New and expecting moms consider everything when it comes to their child’s health.
Chemicals pregnant people ingest can have lasting impacts on the baby’s life, from creating an addiction before the child is even born to mental and physical damage.
One Madison-based group, including the Wisconsin Women’s Health Foundation, is trying to stem the tide of smoking-related health consequences for pregnant people, new moms and their children. WWHF was founded in 1997 by Sue Ann Thompson, wife of then-Governor Tommy Thompson. Since 2001, it has offered a free program to help new and expecting mothers, as well as people around them to quit smoking.
The program, dubbed “First Breath,” has helped more than 20,000 women statewide since it began and, according to its website, boasts an 84 percent success rate in participants quitting or cutting back on smoking.
But for Kristine Alaniz, WWHF’s maternal and child health programs manager, the number is not high enough, as there are many women in the state who are more susceptible to smoking due to environmental factors or other reasons out of their control.
“We have significantly higher maternal smoking rates than the national average and there are lots of different groups in our state that have even higher rates,” Alaniz said.
She added that women with lower incomes or educational attainment and women in rural areas of the state are more likely to be smokers.
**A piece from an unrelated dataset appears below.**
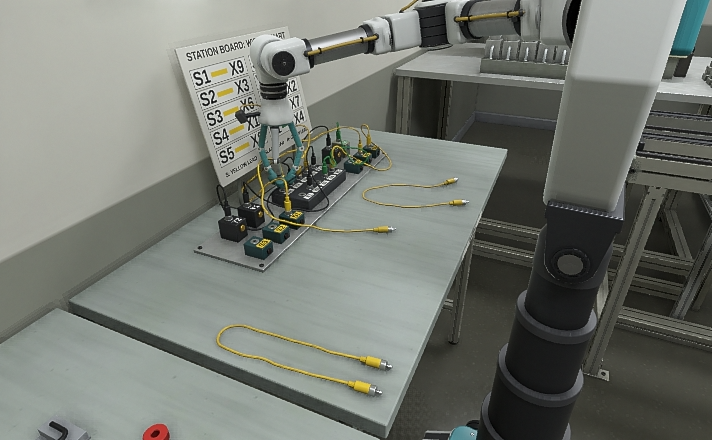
In 2016, the Center for Disease Control and Prevention reported that 11.3 percent of pregnant women in Wisconsin smoked while pregnant, which is well above the national average of 7.2 percent. The CDC also found that Wisconsin women who did not finish high school or who did not have any education beyond a high school diploma or GED were around 12 times more likely to smoke while pregnant than those who have a bachelor’s degree.
Though more than 75 percent of the women who participated in First Breath in 2017 did not have a college degree and more than 80 percent were on Medicaid, Alaniz said WWHF works to help women of all different groups quit.
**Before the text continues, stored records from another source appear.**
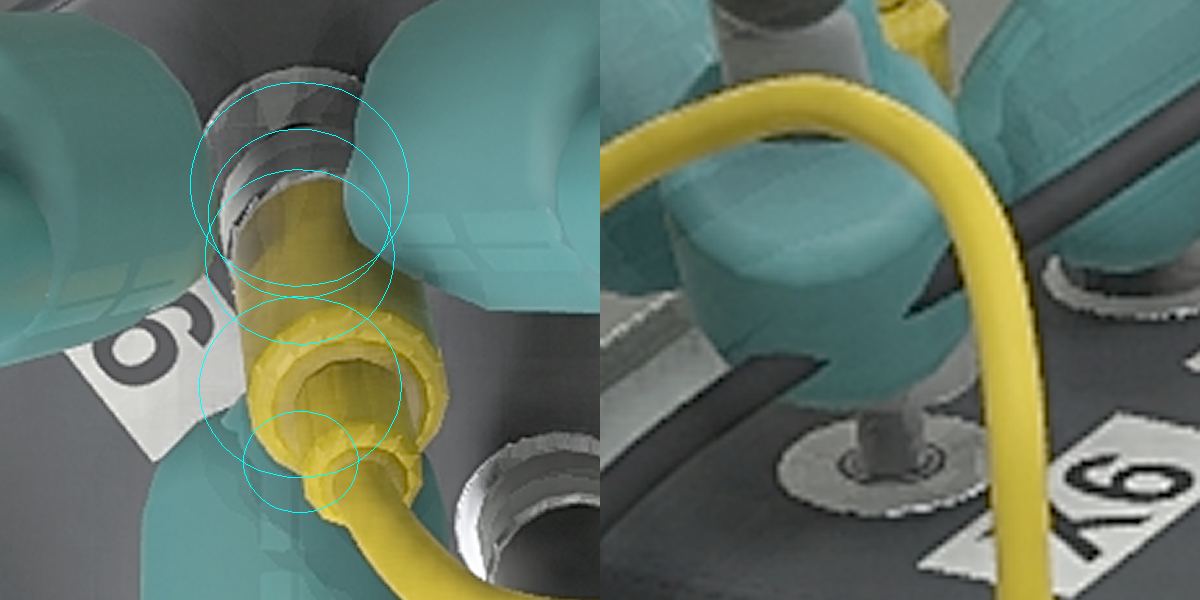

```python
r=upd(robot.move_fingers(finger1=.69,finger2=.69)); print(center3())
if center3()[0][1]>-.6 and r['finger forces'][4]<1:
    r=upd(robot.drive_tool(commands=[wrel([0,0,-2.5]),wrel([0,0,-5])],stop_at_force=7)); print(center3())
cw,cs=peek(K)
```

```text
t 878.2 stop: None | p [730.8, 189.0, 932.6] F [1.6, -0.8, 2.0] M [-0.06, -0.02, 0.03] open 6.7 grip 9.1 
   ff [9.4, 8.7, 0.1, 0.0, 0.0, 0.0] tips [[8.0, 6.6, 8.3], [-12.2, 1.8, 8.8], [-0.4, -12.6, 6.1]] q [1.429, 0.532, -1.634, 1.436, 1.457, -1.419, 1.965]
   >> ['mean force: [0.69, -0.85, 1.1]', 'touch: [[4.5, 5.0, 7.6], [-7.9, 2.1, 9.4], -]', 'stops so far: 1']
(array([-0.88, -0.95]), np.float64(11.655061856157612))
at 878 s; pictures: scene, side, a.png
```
“Nicotine is highly addictive and a lot of our participants have significant life stressors,” she said. “Over the past two decades, we’ve changed our approach to reach those needs.”
WWHF has conducted two research studies to determine how they can better serve low-income women specifically, Alaniz said. She also identified other substance use, mental health and the social pressure of living with other smokers as major barriers.
Though traditional tobacco use may be on the decline, Alaniz said she sees a new threat, particularly among young people: e-cigarettes and vapes. The Wisconsin Department of Health Services found 20 percent of high schoolers in the state currently use e-cigarettes, a rate four times higher than for conventional cigarettes. More than one-third of high schoolers reported having ever used an e-cigarette.
While WWHF does not directly go after the e-cigarette problem at the source, Alaniz said they are allied with those who do.
“We work with a lot of the tobacco coalitions throughout the state who are really pushing for taxation of those products and also to make sure you have to be 18 to purchase them,” she said. “The youth right now are the pregnant women in about 10 years so that’s something that we really support.”
Though vapes do not contain the cancer-causing materials cigarettes do, they still pose major health threats to the user as well to a developing fetus whose mother is using them.
“E-cigarettes, vaping, Juuling, all of these things contain nicotine which is very harmful for a developing fetus,” Alaniz said. “We just try to play it safe throughout our program and encourage women not to use those products.”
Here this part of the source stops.